Learning discrete distributions from i.i.d. samples is a well-understood problem. However, advances in generative machine learning prompt an interesting new, non-i.i.d. setting: after receiving a certain number of samples, an estimated distribution is fixed, and samples from this estimate are drawn and introduced into the sample corpus, undifferentiated from real samples. Subsequent generations of estimators now face contaminated environments, a scenario referred to in the machine learning literature as self-consumption. Empirically, it has been observed that models in fully synthetic self-consuming loops collapse -- their performance deteriorates with each batch of training -- but accumulating data has been shown to prevent complete degeneration. This, in turn, begs the question: What happens when fresh real samples \textit{are} added at every stage? In this paper, we study the minimax loss of self-consuming discrete distribution estimation in such loops. We show that even when model collapse is consciously averted, the ratios between the minimax losses with and without source information can grow unbounded as the batch size increases. In the data accumulation setting, where all batches of samples are available for estimation, we provide minimax lower bounds and upper bounds that are order-optimal under mild conditions for the expected $\ell_2^2$ and $\ell_1$ losses at every stage. We provide conditions for regimes where there is a strict gap in the convergence rates compared to the corresponding oracle-assisted minimax loss where real and synthetic samples are differentiated, and provide examples where this gap is easily observed. We also provide a lower bound on the minimax loss in the data replacement setting, where only the latest batch of samples is available, and use it to find a lower bound for the worst-case loss for bounded estimate trajectories.

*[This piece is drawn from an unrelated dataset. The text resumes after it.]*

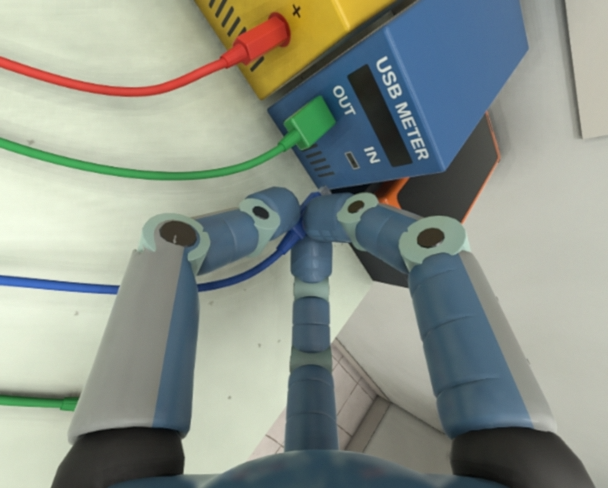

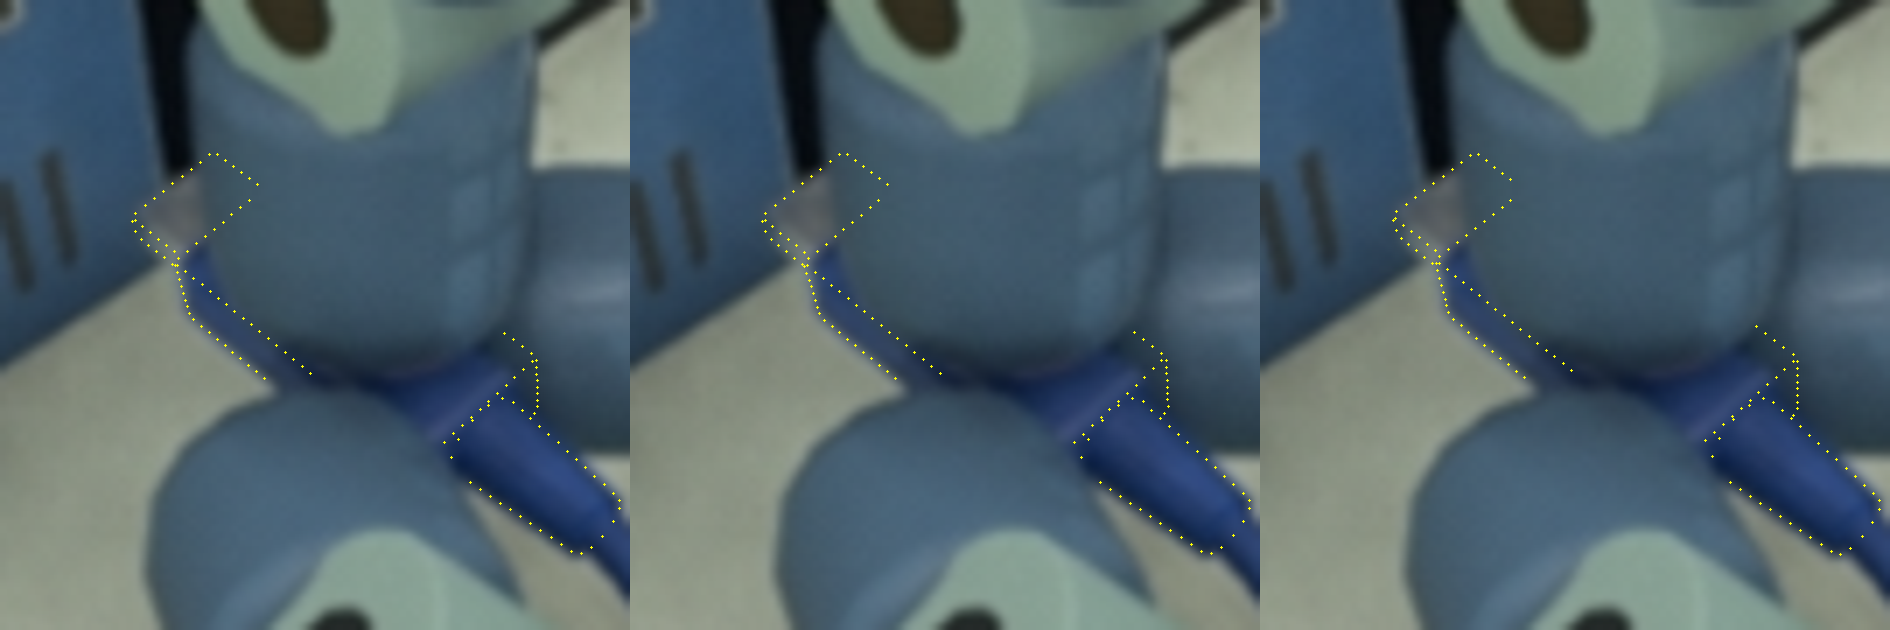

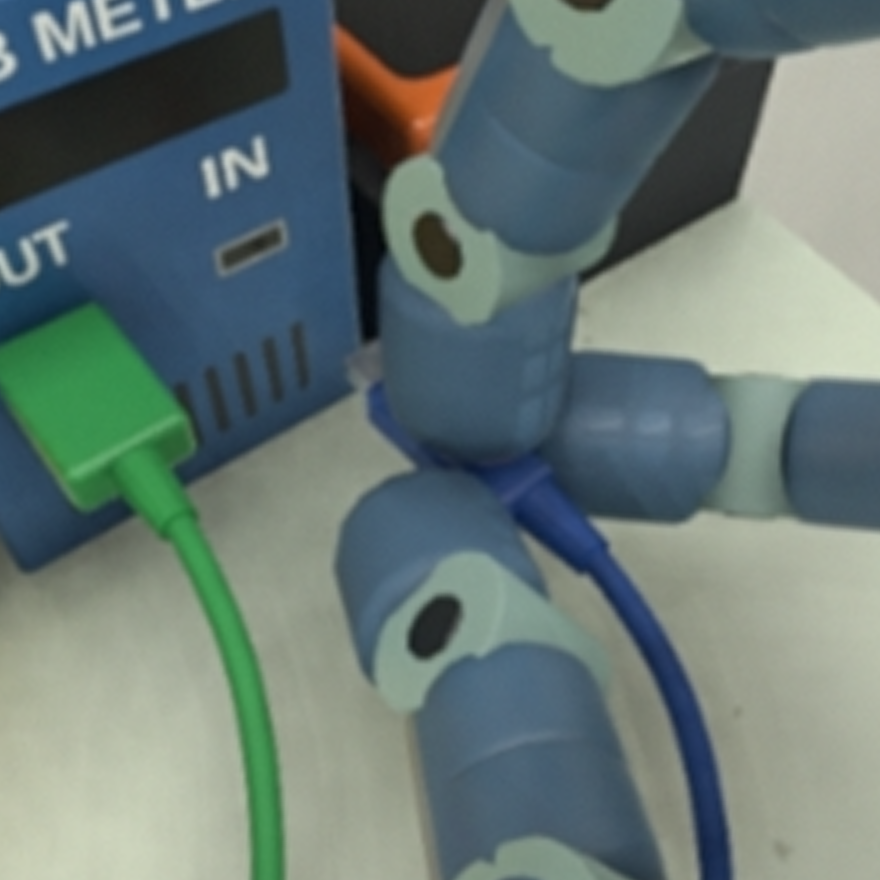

翻译：从独立同分布样本中学习离散分布是一个已被深入理解的问题。然而，生成式机器学习的进展催生了一个有趣且非独立同分布的新场景：在接收到一定数量的样本后，一个估计分布被固定下来，随后从该估计中抽取的样本被引入样本库，并与真实样本不加区分地混合。后续的估计器世代现在面临着被污染的环境，这一场景在机器学习文献中被称为自消耗。经验上观察到，在完全合成的自消耗循环中，模型会发生崩溃——其性能随着每一批训练而恶化——但积累数据已被证明可以防止完全退化。这反过来引出了一个疑问：如果在每个阶段都添加新的真实样本，会发生什么？在本文中，我们研究了此类循环中自消耗离散分布估计的极小极大损失。我们证明，即使有意识地避免模型崩溃，在拥有和不拥有源信息情况下的极小极大损失之比，也可能随着批次大小的增加而无界增长。在数据积累设置中（所有批次的样本都可用于估计），我们针对每个阶段的期望 $\ell_2^2$ 和 $\ell_1$ 损失，给出了在温和条件下达到阶数最优的极小极大下界和上界。我们给出了在某些机制下，其收敛速率与相应的、能区分真实样本与合成样本的Oracle辅助极小极大损失相比存在严格差距的条件，并提供了容易观察到这种差距的示例。我们还给出了数据替换设置（仅最新批次的样本可用）下极小极大损失的一个下界，并利用它找到了有界估计轨迹最坏情况损失的一个下界。